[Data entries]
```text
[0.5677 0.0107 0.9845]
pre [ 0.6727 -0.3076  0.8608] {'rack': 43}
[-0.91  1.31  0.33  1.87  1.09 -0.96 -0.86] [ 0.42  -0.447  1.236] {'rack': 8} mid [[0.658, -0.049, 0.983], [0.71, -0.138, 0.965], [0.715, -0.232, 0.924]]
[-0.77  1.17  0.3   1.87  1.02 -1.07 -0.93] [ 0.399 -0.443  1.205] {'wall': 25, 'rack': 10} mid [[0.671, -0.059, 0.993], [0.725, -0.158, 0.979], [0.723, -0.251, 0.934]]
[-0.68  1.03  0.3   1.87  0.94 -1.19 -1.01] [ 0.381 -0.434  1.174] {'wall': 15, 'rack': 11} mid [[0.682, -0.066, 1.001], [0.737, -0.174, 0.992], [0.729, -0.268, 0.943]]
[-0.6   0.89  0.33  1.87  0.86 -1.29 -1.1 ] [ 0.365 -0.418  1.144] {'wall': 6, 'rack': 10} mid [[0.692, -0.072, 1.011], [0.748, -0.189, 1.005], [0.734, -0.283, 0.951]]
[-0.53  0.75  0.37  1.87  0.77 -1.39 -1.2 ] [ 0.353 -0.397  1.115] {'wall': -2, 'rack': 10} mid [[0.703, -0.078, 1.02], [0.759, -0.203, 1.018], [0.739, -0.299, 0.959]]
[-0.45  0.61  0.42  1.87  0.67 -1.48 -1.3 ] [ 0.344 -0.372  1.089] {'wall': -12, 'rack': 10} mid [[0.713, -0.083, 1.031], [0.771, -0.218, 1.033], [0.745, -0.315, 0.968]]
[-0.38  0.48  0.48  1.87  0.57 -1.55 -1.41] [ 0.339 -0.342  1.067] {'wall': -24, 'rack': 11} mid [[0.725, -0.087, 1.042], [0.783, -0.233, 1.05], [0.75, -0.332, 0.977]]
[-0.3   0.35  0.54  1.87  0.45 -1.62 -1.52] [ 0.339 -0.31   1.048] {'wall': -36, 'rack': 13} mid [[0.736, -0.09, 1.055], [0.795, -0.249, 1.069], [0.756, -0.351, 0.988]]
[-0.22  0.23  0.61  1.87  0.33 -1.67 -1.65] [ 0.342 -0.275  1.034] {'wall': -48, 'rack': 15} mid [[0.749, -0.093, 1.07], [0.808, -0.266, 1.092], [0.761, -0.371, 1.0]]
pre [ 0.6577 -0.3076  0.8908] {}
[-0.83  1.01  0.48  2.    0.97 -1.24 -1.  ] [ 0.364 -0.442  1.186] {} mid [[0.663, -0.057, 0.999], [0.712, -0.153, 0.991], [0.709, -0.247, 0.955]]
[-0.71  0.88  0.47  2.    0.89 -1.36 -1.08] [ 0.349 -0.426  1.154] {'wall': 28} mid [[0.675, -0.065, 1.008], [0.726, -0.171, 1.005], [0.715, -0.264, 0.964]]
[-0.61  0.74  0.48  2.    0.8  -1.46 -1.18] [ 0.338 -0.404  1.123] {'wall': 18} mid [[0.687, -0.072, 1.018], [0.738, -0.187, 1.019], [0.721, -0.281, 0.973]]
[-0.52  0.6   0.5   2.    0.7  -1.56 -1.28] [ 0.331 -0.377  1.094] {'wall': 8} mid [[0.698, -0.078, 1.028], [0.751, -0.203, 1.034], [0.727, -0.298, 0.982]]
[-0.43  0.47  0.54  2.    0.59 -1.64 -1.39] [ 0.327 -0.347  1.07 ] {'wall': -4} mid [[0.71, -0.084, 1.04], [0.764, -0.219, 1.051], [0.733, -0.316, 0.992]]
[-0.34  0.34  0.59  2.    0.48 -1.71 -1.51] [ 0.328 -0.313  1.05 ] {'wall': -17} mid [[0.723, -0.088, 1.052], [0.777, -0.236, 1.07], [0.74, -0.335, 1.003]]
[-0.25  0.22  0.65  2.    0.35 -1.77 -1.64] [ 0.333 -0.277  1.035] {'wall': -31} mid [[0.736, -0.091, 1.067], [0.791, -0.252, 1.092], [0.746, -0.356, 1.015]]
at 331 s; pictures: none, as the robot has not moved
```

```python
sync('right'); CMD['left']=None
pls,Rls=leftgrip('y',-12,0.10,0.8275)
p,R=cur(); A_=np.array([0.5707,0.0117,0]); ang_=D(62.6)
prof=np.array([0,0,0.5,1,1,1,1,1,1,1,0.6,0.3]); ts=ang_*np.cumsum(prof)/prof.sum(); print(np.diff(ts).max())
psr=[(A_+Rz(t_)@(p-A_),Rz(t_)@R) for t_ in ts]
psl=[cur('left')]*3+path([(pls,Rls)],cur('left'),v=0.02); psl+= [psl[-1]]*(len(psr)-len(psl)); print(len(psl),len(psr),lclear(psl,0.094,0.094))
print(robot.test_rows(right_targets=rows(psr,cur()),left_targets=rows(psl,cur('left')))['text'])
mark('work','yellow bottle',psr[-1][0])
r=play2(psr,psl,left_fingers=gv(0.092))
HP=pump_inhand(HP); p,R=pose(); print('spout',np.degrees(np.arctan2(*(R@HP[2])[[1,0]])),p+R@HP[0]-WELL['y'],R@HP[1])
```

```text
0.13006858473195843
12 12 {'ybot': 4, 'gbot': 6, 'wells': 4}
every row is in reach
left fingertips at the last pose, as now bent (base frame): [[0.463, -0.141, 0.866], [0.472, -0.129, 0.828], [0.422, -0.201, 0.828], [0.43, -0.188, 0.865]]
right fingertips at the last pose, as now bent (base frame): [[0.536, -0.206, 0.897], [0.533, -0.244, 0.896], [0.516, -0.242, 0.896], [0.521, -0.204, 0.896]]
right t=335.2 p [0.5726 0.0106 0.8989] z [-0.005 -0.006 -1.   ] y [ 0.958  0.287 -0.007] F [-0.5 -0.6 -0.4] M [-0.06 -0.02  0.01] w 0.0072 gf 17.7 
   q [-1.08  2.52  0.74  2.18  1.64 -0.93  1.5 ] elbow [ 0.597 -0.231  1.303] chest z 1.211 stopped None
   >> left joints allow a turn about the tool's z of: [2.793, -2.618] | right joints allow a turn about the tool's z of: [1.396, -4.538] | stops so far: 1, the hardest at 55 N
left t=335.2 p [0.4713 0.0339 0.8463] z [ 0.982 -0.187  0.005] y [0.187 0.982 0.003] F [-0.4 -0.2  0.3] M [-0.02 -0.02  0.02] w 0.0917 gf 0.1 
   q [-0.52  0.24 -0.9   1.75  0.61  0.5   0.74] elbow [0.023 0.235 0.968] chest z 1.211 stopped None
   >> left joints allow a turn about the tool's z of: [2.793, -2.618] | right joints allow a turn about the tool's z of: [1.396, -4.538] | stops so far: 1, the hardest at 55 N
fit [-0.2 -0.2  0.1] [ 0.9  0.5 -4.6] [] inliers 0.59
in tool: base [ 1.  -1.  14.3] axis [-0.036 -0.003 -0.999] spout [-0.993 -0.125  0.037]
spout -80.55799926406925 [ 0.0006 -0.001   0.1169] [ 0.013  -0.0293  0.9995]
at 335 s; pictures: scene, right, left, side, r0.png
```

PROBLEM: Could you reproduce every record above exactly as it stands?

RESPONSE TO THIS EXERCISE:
```text
[0.5677 0.0107 0.9845]
pre [ 0.6727 -0.3076  0.8608] {'rack': 43}
[-0.91  1.31  0.33  1.87  1.09 -0.96 -0.86] [ 0.42  -0.447  1.236] {'rack': 8} mid [[0.658, -0.049, 0.983], [0.71, -0.138, 0.965], [0.715, -0.232, 0.924]]
[-0.77  1.17  0.3   1.87  1.02 -1.07 -0.93] [ 0.399 -0.443  1.205] {'wall': 25, 'rack': 10} mid [[0.671, -0.059, 0.993], [0.725, -0.158, 0.979], [0.723, -0.251, 0.934]]
[-0.68  1.03  0.3   1.87  0.94 -1.19 -1.01] [ 0.381 -0.434  1.174] {'wall': 15, 'rack': 11} mid [[0.682, -0.066, 1.001], [0.737, -0.174, 0.992], [0.729, -0.268, 0.943]]
[-0.6   0.89  0.33  1.87  0.86 -1.29 -1.1 ] [ 0.365 -0.418  1.144] {'wall': 6, 'rack': 10} mid [[0.692, -0.072, 1.011], [0.748, -0.189, 1.005], [0.734, -0.283, 0.951]]
[-0.53  0.75  0.37  1.87  0.77 -1.39 -1.2 ] [ 0.353 -0.397  1.115] {'wall': -2, 'rack': 10} mid [[0.703, -0.078, 1.02], [0.759, -0.203, 1.018], [0.739, -0.299, 0.959]]
[-0.45  0.61  0.42  1.87  0.67 -1.48 -1.3 ] [ 0.344 -0.372  1.089] {'wall': -12, 'rack': 10} mid [[0.713, -0.083, 1.031], [0.771, -0.218, 1.033], [0.745, -0.315, 0.968]]
[-0.38  0.48  0.48  1.87  0.57 -1.55 -1.41] [ 0.339 -0.342  1.067] {'wall': -24, 'rack': 11} mid [[0.725, -0.087, 1.042], [0.783, -0.233, 1.05], [0.75, -0.332, 0.977]]
[-0.3   0.35  0.54  1.87  0.45 -1.62 -1.52] [ 0.339 -0.31   1.048] {'wall': -36, 'rack': 13} mid [[0.736, -0.09, 1.055], [0.795, -0.249, 1.069], [0.756, -0.351, 0.988]]
[-0.22  0.23  0.61  1.87  0.33 -1.67 -1.65] [ 0.342 -0.275  1.034] {'wall': -48, 'rack': 15} mid [[0.749, -0.093, 1.07], [0.808, -0.266, 1.092], [0.761, -0.371, 1.0]]
pre [ 0.6577 -0.3076  0.8908] {}
[-0.83  1.01  0.48  2.    0.97 -1.24 -1.  ] [ 0.364 -0.442  1.186] {} mid [[0.663, -0.057, 0.999], [0.712, -0.153, 0.991], [0.709, -0.247, 0.955]]
[-0.71  0.88  0.47  2.    0.89 -1.36 -1.08] [ 0.349 -0.426  1.154] {'wall': 28} mid [[0.675, -0.065, 1.008], [0.726, -0.171, 1.005], [0.715, -0.264, 0.964]]
[-0.61  0.74  0.48  2.    0.8  -1.46 -1.18] [ 0.338 -0.404  1.123] {'wall': 18} mid [[0.687, -0.072, 1.018], [0.738, -0.187, 1.019], [0.721, -0.281, 0.973]]
[-0.52  0.6   0.5   2.    0.7  -1.56 -1.28] [ 0.331 -0.377  1.094] {'wall': 8} mid [[0.698, -0.078, 1.028], [0.751, -0.203, 1.034], [0.727, -0.298, 0.982]]
[-0.43  0.47  0.54  2.    0.59 -1.64 -1.39] [ 0.327 -0.347  1.07 ] {'wall': -4} mid [[0.71, -0.084, 1.04], [0.764, -0.219, 1.051], [0.733, -0.316, 0.992]]
[-0.34  0.34  0.59  2.    0.48 -1.71 -1.51] [ 0.328 -0.313  1.05 ] {'wall': -17} mid [[0.723, -0.088, 1.052], [0.777, -0.236, 1.07], [0.74, -0.335, 1.003]]
[-0.25  0.22  0.65  2.    0.35 -1.77 -1.64] [ 0.333 -0.277  1.035] {'wall': -31} mid [[0.736, -0.091, 1.067], [0.791, -0.252, 1.092], [0.746, -0.356, 1.015]]
at 331 s; pictures: none, as the robot has not moved
```

```python
sync('right'); CMD['left']=None
pls,Rls=leftgrip('y',-12,0.10,0.8275)
p,R=cur(); A_=np.array([0.5707,0.0117,0]); ang_=D(62.6)
prof=np.array([0,0,0.5,1,1,1,1,1,1,1,0.6,0.3]); ts=ang_*np.cumsum(prof)/prof.sum(); print(np.diff(ts).max())
psr=[(A_+Rz(t_)@(p-A_),Rz(t_)@R) for t_ in ts]
psl=[cur('left')]*3+path([(pls,Rls)],cur('left'),v=0.02); psl+= [psl[-1]]*(len(psr)-len(psl)); print(len(psl),len(psr),lclear(psl,0.094,0.094))
print(robot.test_rows(right_targets=rows(psr,cur()),left_targets=rows(psl,cur('left')))['text'])
mark('work','yellow bottle',psr[-1][0])
r=play2(psr,psl,left_fingers=gv(0.092))
HP=pump_inhand(HP); p,R=pose(); print('spout',np.degrees(np.arctan2(*(R@HP[2])[[1,0]])),p+R@HP[0]-WELL['y'],R@HP[1])
```

```text
0.13006858473195843
12 12 {'ybot': 4, 'gbot': 6, 'wells': 4}
every row is in reach
left fingertips at the last pose, as now bent (base frame): [[0.463, -0.141, 0.866], [0.472, -0.129, 0.828], [0.422, -0.201, 0.828], [0.43, -0.188, 0.865]]
right fingertips at the last pose, as now bent (base frame): [[0.536, -0.206, 0.897], [0.533, -0.244, 0.896], [0.516, -0.242, 0.896], [0.521, -0.204, 0.896]]
right t=335.2 p [0.5726 0.0106 0.8989] z [-0.005 -0.006 -1.   ] y [ 0.958  0.287 -0.007] F [-0.5 -0.6 -0.4] M [-0.06 -0.02  0.01] w 0.0072 gf 17.7 
   q [-1.08  2.52  0.74  2.18  1.64 -0.93  1.5 ] elbow [ 0.597 -0.231  1.303] chest z 1.211 stopped None
   >> left joints allow a turn about the tool's z of: [2.793, -2.618] | right joints allow a turn about the tool's z of: [1.396, -4.538] | stops so far: 1, the hardest at 55 N
left t=335.2 p [0.4713 0.0339 0.8463] z [ 0.982 -0.187  0.005] y [0.187 0.982 0.003] F [-0.4 -0.2  0.3] M [-0.02 -0.02  0.02] w 0.0917 gf 0.1 
   q [-0.52  0.24 -0.9   1.75  0.61  0.5   0.74] elbow [0.023 0.235 0.968] chest z 1.211 stopped None
   >> left joints allow a turn about the tool's z of: [2.793, -2.618] | right joints allow a turn about the tool's z of: [1.396, -4.538] | stops so far: 1, the hardest at 55 N
fit [-0.2 -0.2  0.1] [ 0.9  0.5 -4.6] [] inliers 0.59
in tool: base [ 1.  -1.  14.3] axis [-0.036 -0.003 -0.999] spout [-0.993 -0.125  0.037]
spout -80.55799926406925 [ 0.0006 -0.001   0.1169] [ 0.013  -0.0293  0.9995]
at 335 s; pictures: scene, right, left, side, r0.png
```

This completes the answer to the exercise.